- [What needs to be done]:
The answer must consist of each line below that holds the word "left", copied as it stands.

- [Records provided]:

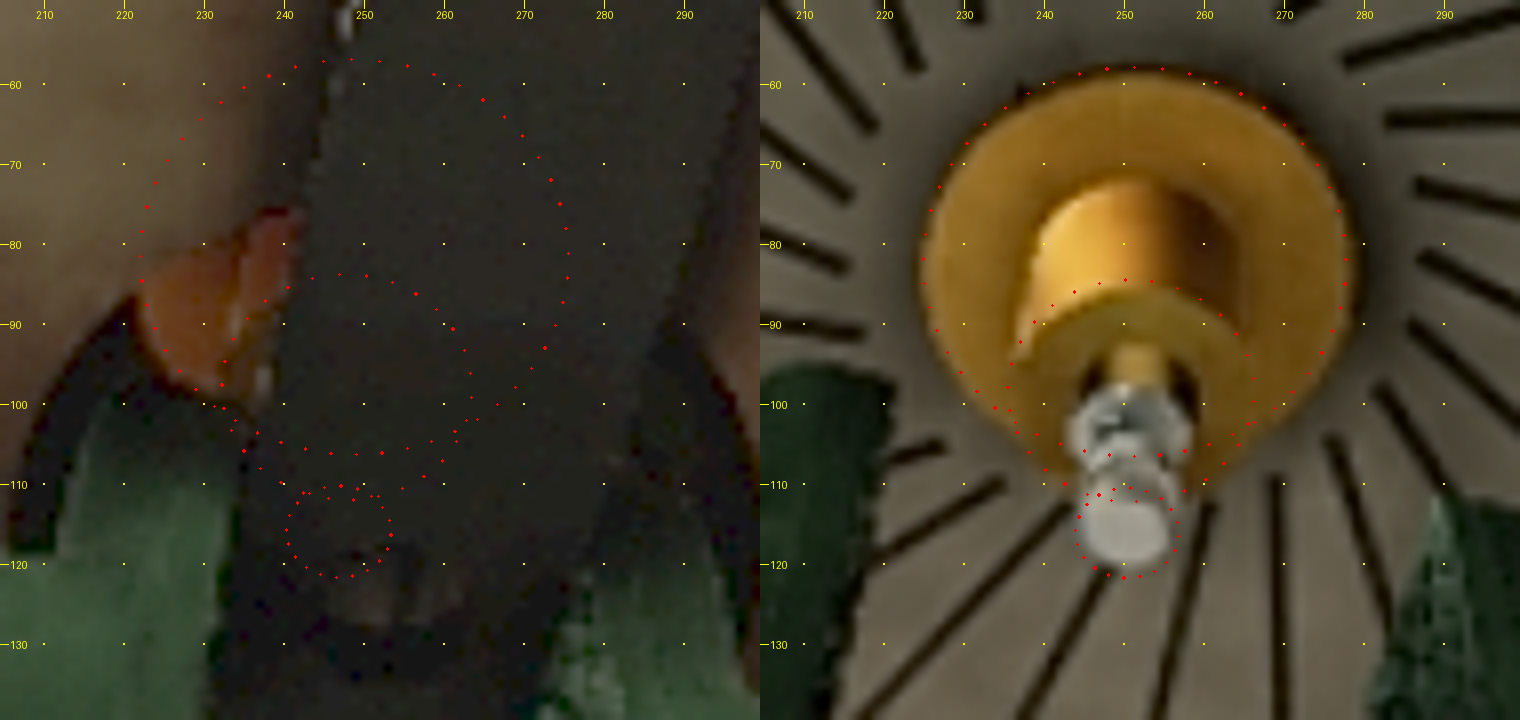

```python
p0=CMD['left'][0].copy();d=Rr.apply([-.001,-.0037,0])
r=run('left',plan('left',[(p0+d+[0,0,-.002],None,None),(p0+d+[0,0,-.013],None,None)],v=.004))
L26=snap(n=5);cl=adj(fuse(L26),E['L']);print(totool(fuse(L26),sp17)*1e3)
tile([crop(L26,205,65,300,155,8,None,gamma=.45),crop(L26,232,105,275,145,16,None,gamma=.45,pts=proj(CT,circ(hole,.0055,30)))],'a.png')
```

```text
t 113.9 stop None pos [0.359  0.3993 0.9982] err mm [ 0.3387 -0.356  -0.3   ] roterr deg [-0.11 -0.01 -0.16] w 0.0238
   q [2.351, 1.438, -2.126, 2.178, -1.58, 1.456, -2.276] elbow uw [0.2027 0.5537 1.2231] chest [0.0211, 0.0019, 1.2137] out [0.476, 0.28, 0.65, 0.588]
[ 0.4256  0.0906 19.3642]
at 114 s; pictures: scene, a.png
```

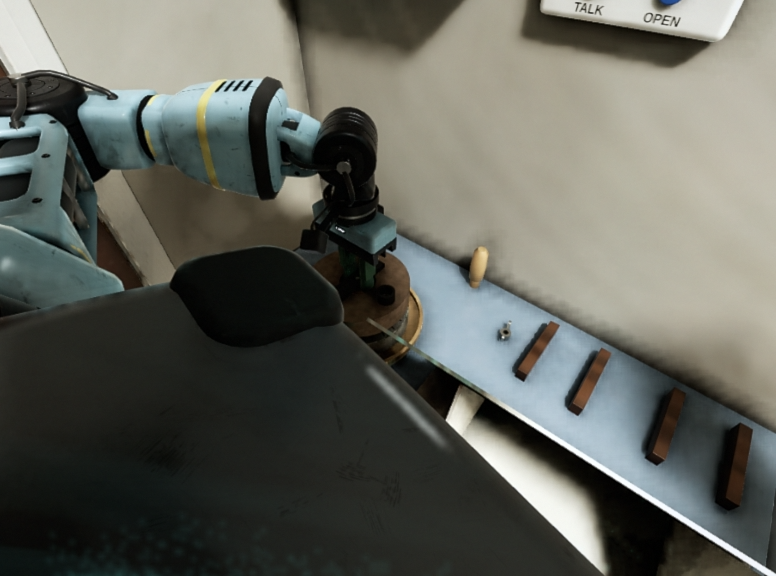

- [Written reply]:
p0=CMD['left'][0].copy();d=Rr.apply([-.001,-.0037,0])
r=run('left',plan('left',[(p0+d+[0,0,-.002],None,None),(p0+d+[0,0,-.013],None,None)],v=.004))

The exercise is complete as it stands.